Redcliffe

Alistair:

Alistair remembers Connor as a toddling child, fair-haired and friendly. Eamon's pride and joy, for none of Isolde's other children survived the first weeks after birth.

This Connor is a child only in form, and Alistair's heart clenches in his chest to hear a demon's voice issue from the boy's mouth. To see Teagan like a puppet on the dais, rictus-grinning with wild eyes. To feel the demon's presence press upon the Veil - unnatural, forced, wrong - with senses honed by the templar-training he has only in the last night and day come to appreciate as useful.

Abomination, he thinks, and it hurts the pit of his stomach. Oh, Eamon. My lord arl, if the poison doesn't kill you, this will.

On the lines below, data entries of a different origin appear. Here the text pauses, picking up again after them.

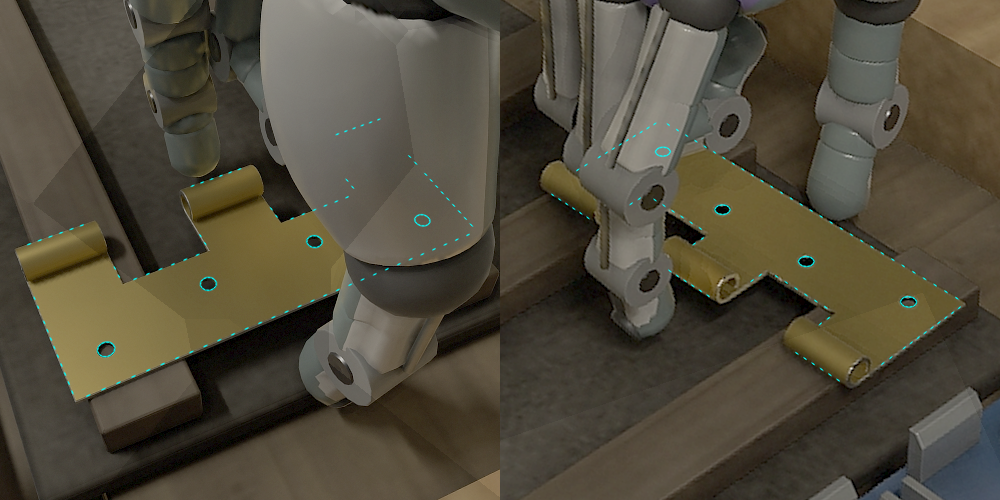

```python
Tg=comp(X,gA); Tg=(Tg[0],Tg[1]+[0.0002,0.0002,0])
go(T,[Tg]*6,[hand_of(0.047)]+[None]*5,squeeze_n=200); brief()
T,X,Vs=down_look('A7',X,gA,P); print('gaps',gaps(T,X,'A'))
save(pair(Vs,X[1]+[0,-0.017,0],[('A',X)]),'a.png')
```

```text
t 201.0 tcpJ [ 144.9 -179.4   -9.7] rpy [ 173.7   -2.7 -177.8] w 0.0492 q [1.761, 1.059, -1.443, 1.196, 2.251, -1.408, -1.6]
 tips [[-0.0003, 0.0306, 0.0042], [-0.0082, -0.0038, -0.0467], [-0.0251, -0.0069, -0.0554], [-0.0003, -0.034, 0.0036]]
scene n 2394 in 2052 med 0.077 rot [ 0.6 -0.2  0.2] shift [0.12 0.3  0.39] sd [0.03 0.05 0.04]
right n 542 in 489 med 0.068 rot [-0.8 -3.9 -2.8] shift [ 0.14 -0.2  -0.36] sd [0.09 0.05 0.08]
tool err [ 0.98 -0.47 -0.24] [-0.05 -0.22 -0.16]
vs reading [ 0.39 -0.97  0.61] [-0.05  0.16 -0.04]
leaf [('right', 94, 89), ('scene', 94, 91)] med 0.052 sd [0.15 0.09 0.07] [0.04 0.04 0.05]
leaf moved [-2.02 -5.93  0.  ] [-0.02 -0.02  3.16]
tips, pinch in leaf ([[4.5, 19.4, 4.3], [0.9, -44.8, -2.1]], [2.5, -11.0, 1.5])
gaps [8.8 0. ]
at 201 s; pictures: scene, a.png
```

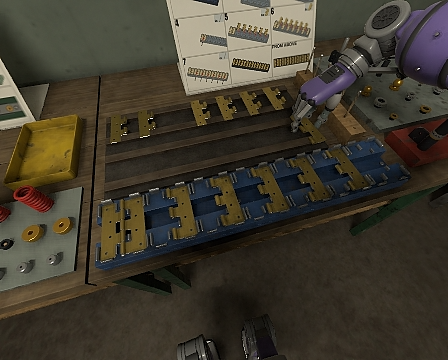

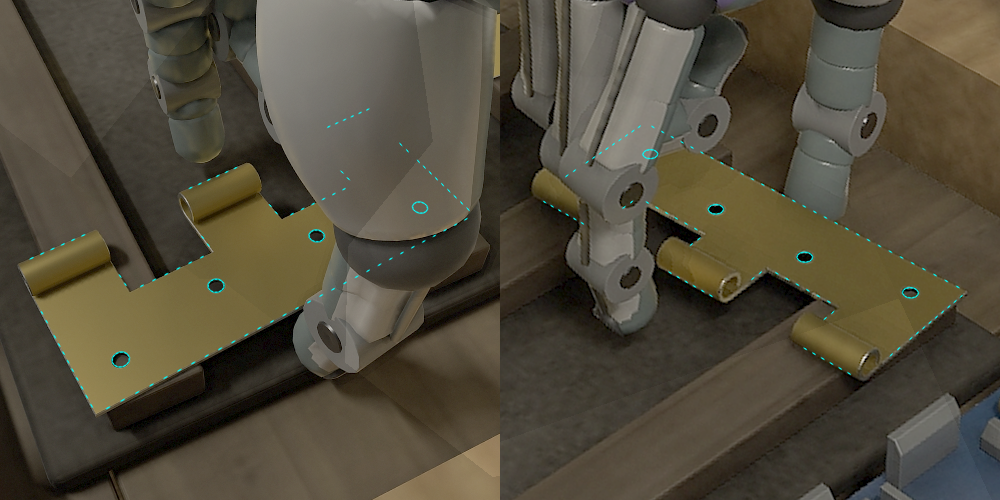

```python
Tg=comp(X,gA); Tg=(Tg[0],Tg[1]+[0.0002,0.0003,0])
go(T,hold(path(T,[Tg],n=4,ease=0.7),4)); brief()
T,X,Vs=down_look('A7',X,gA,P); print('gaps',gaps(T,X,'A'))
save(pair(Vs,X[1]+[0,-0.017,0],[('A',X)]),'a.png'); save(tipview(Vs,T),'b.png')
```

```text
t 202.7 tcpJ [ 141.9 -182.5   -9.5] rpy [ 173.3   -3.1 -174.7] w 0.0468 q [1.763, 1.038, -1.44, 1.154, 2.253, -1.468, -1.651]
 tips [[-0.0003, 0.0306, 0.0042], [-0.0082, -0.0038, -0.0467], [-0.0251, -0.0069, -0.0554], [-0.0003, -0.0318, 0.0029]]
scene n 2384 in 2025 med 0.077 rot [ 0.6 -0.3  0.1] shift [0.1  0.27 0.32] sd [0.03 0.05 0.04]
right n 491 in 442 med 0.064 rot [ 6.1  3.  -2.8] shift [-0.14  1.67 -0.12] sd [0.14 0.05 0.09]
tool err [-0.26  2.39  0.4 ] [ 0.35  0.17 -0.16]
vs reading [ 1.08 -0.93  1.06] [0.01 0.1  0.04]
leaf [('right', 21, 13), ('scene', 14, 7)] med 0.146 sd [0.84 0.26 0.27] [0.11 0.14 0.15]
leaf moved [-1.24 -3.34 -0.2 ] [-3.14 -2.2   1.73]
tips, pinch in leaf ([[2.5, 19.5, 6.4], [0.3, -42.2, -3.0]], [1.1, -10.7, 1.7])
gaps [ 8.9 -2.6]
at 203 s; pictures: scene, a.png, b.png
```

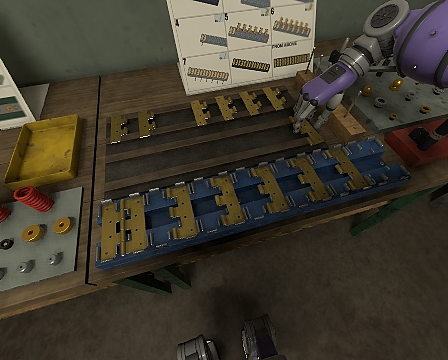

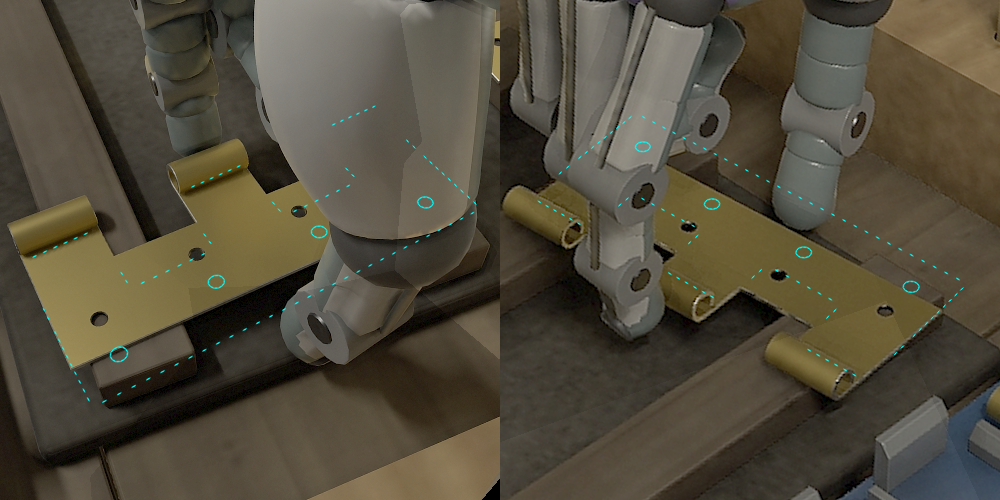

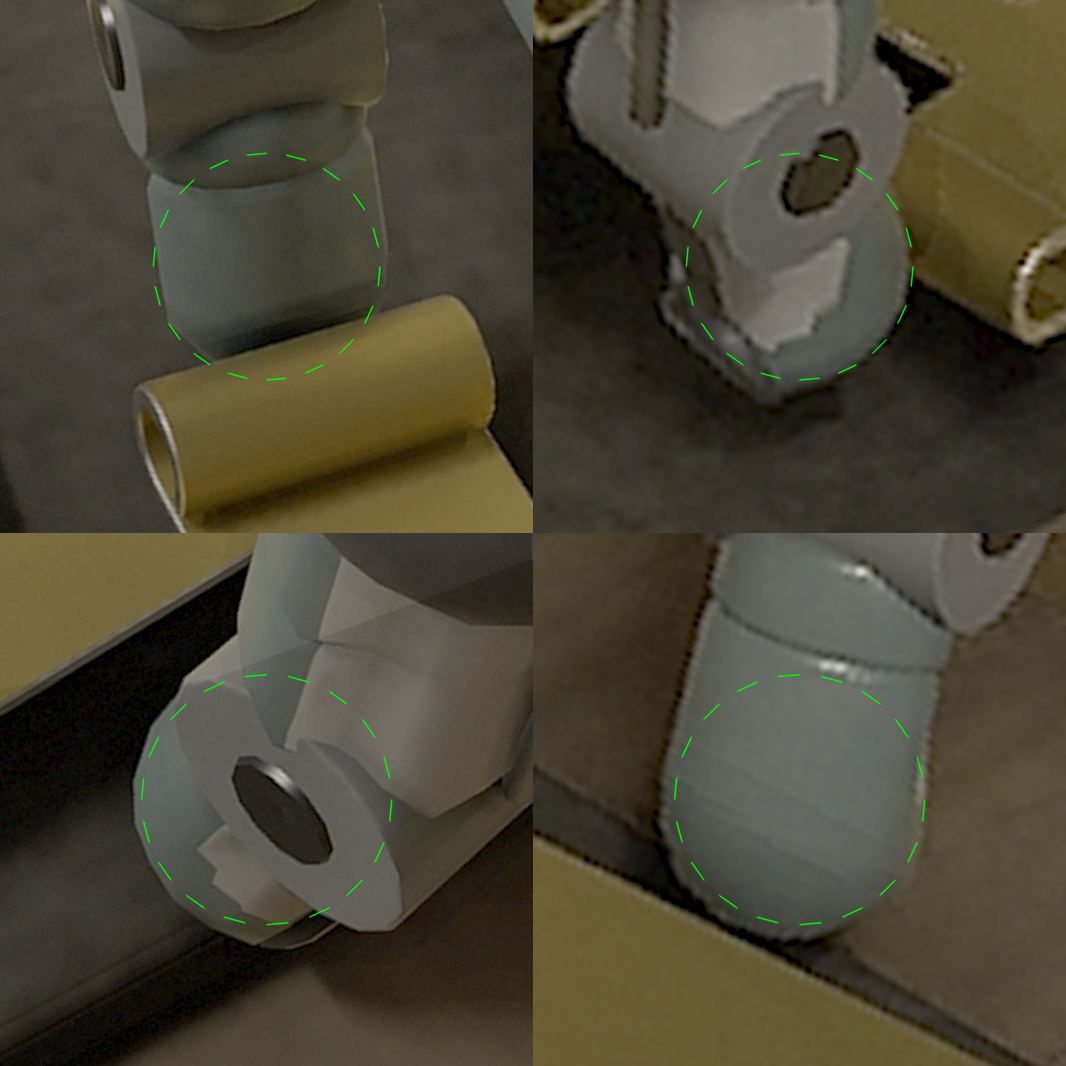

Beside him, Kallian Tabris watches Connor with the patient intent of a hunting hawk. Still and unflinching, even when Isolde says, "This is an elf, Connor," and the demon's voice drawls with dark satisfaction about cutting off ears.

Alistair's gut turns over. He can feel blood trickling down his calf from the wound he took last night, soaking the bandage. It burns under his weight. They are exhausted, all of them, even tireless Sten: another pitched fight will be too much. He focuses all his weary will upon the Veil, even as Kallian says something and Isolde replies, even as Morrigan speaks with a trace of fear cutting the amusement in her voice: "So. The boy has become an abomination and sundered the Veil."

Distantly he hears Isolde's protest, Morrigan's cutting judgement. Kallian is silent, waiting. Watching for weakness. But Alistair's attention is not in Redcliffe's great hall. He is not a templar, but he trained as one. He knows the focused meditation, as much weapon as defence, that can - however briefly - seal the Veil between the Fade and the waking world. It is easier with lyrium, so much easier, but even without it -

"Morrigan!"

He knows she won't understand the warning. It's all he can do to give her one anyway.

The demon runs, and in his - its - wake, Teagan collapses, puppet-strings cut. Alistair sinks to his knees, suddenly too weak to stand under the weight of his armour. His head swims. Kallian's hand is resting on his shoulder, a steadying grip: he leans into it, needing the connection. Needing the solidity.

"Templar," Morrigan spits. But after a moment: "Still. I suppose 'twas better than the alternative."

It must be hysteria that makes him laugh.